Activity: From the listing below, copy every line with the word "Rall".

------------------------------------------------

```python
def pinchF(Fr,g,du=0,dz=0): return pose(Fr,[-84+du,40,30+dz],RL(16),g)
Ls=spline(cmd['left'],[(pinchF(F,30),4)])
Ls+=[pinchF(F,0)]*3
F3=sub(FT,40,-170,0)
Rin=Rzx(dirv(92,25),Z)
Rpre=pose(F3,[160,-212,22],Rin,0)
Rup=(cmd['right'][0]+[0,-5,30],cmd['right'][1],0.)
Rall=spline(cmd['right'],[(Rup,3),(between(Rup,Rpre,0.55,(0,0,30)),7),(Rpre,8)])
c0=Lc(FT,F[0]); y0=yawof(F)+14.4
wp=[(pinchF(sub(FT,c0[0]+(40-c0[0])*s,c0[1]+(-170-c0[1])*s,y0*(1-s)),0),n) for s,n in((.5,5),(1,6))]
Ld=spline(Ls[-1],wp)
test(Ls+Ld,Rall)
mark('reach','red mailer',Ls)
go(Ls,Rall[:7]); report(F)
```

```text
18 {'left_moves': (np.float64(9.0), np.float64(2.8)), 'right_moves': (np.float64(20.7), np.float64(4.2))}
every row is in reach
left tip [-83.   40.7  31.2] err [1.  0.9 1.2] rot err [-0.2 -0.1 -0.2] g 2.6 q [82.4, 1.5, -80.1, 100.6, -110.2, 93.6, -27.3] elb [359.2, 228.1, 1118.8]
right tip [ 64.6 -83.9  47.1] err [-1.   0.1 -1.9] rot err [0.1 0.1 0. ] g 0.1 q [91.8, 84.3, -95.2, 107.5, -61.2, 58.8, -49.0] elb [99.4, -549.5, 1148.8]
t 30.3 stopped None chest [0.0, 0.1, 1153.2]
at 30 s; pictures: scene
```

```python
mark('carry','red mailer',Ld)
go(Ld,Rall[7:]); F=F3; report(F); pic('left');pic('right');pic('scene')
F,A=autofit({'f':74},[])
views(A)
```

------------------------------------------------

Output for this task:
Rall=spline(cmd['right'],[(Rup,3),(between(Rup,Rpre,0.55,(0,0,30)),7),(Rpre,8)])
test(Ls+Ld,Rall)
go(Ls,Rall[:7]); report(F)
go(Ld,Rall[7:]); F=F3; report(F); pic('left');pic('right');pic('scene')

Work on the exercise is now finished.